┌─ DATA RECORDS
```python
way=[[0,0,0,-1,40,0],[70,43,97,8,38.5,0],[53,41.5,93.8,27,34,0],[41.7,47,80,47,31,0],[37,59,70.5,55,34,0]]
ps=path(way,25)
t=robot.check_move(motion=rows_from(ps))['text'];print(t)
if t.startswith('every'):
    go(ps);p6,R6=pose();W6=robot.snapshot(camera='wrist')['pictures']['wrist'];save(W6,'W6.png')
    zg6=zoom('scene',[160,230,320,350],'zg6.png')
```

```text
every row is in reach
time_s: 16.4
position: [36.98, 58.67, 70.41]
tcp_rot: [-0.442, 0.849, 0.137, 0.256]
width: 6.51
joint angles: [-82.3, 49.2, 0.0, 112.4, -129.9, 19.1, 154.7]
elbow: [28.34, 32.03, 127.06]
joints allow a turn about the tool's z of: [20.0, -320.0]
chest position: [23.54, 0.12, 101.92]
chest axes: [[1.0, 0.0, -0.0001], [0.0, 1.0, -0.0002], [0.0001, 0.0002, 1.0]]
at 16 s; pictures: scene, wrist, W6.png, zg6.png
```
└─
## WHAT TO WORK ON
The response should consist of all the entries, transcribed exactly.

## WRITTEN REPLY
```python
way=[[0,0,0,-1,40,0],[70,43,97,8,38.5,0],[53,41.5,93.8,27,34,0],[41.7,47,80,47,31,0],[37,59,70.5,55,34,0]]
ps=path(way,25)
t=robot.check_move(motion=rows_from(ps))['text'];print(t)
if t.startswith('every'):
    go(ps);p6,R6=pose();W6=robot.snapshot(camera='wrist')['pictures']['wrist'];save(W6,'W6.png')
    zg6=zoom('scene',[160,230,320,350],'zg6.png')
```

```text
every row is in reach
time_s: 16.4
position: [36.98, 58.67, 70.41]
tcp_rot: [-0.442, 0.849, 0.137, 0.256]
width: 6.51
joint angles: [-82.3, 49.2, 0.0, 112.4, -129.9, 19.1, 154.7]
elbow: [28.34, 32.03, 127.06]
joints allow a turn about the tool's z of: [20.0, -320.0]
chest position: [23.54, 0.12, 101.92]
chest axes: [[1.0, 0.0, -0.0001], [0.0, 1.0, -0.0002], [0.0001, 0.0002, 1.0]]
at 16 s; pictures: scene, wrist, W6.png, zg6.png
```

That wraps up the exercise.